Remember to have fun! Choose an activity that you
enjoy — exercising should be fun and not a chore. You’ll be more likely to stick
with an exercise program if you enjoy the activity. Here are some questions you
can think about before choosing a routine:
- What physical activities do I enjoy?
- Do I prefer group or individual activities?
- What programs best fit my schedule?
- Do I have physical conditions that limit my choice of exercise?
- What goals do I have in mind? (losing weight, strengthening muscles or improving flexibility, for example)
- Warm up. Take time to include a five- minute warm-up, including stretching exercises, before any aerobic activity.
- Cool down. Include a five-to ten-minute cool down after the activity. Stretching can be done while standing or sitting.
- When drinking liquids during exercise, remember to follow your fluid restriction guidelines.
- Dress for the weather conditions and wear protective footwear.

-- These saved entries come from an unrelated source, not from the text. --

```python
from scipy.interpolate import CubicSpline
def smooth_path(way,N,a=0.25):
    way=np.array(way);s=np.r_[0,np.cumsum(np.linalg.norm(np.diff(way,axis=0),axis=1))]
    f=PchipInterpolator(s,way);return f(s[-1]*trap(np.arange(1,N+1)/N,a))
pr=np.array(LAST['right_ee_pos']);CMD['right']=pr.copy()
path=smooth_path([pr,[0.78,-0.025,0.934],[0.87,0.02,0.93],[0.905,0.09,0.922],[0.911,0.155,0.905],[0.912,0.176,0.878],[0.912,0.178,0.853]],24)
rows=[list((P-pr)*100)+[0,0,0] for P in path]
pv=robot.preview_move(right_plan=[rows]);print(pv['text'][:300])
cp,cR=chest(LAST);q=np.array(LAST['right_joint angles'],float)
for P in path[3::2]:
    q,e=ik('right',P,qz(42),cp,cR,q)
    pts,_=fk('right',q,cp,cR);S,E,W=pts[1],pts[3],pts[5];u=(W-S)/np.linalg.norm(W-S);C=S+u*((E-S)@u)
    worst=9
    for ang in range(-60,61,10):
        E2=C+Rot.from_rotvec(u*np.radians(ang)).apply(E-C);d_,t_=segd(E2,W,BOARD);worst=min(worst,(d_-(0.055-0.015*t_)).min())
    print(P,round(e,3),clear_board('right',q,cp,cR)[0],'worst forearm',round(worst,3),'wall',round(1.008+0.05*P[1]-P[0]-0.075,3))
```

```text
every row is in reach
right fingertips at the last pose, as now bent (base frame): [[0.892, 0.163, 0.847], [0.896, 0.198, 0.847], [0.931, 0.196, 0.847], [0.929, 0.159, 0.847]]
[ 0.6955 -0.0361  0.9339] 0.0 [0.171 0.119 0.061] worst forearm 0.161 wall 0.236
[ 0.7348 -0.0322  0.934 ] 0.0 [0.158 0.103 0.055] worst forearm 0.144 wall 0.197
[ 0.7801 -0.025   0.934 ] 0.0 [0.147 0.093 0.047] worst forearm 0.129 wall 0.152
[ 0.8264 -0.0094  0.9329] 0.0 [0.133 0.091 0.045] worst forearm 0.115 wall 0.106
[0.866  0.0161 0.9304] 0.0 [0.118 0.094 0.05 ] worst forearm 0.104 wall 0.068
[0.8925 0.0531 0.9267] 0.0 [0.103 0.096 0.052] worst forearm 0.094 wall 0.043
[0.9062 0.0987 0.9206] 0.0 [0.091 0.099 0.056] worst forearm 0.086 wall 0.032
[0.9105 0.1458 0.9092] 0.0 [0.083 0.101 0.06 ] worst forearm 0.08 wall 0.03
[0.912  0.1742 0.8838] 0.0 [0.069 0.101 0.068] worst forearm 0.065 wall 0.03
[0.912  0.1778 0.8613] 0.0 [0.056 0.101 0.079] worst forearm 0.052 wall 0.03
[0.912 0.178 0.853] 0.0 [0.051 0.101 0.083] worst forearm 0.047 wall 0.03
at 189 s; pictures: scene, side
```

- Schedule exercise into your daily routine. Plan to exercise at the same time every day (such as in the mornings when you have
more energy). Add a variety of exercises so that you do not get bored.
- Exercise at a steady pace that is effective.
- Exercise does not have to put a strain on your
wallet. Think twice before buying expensive equipment or health club
memberships unless you are certain you will use them regularly. There are
plenty of other activities that can be done with no extra cost to you (e.g., walking).
- Stick with it. If you exercise regularly, it will
soon become part of your lifestyle. Make exercise a lifetime commitment.
Finding an exercise "buddy" will also help you stay motivated.
- Keep an exercise record. This will allow you to see your progress.